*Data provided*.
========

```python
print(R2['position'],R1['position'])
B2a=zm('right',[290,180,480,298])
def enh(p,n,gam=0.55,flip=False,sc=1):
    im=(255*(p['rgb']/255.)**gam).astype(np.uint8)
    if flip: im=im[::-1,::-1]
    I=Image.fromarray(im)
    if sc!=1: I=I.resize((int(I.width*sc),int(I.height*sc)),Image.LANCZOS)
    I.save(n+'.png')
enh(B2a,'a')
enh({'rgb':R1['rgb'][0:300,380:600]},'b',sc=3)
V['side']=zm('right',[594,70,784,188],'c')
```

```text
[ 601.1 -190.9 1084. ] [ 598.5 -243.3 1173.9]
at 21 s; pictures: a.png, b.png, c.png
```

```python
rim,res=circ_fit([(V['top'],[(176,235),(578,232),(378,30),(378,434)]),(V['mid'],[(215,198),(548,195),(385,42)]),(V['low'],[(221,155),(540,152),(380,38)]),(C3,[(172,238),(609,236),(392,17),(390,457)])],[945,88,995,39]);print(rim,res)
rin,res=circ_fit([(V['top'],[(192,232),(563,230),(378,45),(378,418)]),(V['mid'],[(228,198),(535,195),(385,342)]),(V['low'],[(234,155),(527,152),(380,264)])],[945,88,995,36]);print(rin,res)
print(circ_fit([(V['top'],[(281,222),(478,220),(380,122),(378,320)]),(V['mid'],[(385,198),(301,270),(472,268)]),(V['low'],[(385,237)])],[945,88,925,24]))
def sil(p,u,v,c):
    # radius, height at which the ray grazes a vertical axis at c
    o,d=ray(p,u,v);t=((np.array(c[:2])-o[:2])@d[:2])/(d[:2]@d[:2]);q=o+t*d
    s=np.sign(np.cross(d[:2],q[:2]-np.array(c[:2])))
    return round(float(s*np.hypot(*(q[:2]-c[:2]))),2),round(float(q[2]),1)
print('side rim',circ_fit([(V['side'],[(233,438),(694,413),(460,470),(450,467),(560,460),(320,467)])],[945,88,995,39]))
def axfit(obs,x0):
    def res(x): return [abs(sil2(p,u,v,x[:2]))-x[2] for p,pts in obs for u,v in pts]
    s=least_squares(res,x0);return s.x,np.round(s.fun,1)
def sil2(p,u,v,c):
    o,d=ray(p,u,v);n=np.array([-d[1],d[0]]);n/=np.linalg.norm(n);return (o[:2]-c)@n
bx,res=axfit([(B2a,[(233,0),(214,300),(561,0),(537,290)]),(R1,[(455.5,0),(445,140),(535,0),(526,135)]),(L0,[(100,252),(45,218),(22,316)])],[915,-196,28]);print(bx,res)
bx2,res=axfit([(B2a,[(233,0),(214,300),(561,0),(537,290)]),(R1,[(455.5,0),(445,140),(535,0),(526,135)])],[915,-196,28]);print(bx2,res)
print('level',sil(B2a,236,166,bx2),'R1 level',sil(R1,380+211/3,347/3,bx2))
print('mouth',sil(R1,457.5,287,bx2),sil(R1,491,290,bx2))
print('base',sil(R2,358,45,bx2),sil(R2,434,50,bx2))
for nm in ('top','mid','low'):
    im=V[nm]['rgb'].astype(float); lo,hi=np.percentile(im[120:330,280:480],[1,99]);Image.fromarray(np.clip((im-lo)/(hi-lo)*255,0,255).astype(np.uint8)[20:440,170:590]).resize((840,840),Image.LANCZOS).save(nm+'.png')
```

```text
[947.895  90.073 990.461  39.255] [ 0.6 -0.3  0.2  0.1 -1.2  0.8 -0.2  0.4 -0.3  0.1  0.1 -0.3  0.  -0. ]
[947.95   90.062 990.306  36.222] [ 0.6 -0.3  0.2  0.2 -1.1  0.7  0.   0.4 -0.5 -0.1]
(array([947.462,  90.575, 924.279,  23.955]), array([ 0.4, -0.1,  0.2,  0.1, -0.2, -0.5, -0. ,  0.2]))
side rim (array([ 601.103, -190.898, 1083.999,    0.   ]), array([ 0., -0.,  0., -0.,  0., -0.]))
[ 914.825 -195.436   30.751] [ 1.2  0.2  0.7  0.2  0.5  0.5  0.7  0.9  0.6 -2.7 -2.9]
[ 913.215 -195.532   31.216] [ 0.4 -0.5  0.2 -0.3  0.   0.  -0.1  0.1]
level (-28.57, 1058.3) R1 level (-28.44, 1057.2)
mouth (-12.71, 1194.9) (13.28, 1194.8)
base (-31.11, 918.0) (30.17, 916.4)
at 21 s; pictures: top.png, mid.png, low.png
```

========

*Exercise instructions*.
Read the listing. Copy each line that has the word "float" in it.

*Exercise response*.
    return round(float(s*np.hypot(*(q[:2]-c[:2]))),2),round(float(q[2]),1)
    im=V[nm]['rgb'].astype(float); lo,hi=np.percentile(im[120:330,280:480],[1,99]);Image.fromarray(np.clip((im-lo)/(hi-lo)*255,0,255).astype(np.uint8)[20:440,170:590]).resize((840,840),Image.LANCZOS).save(nm+'.png')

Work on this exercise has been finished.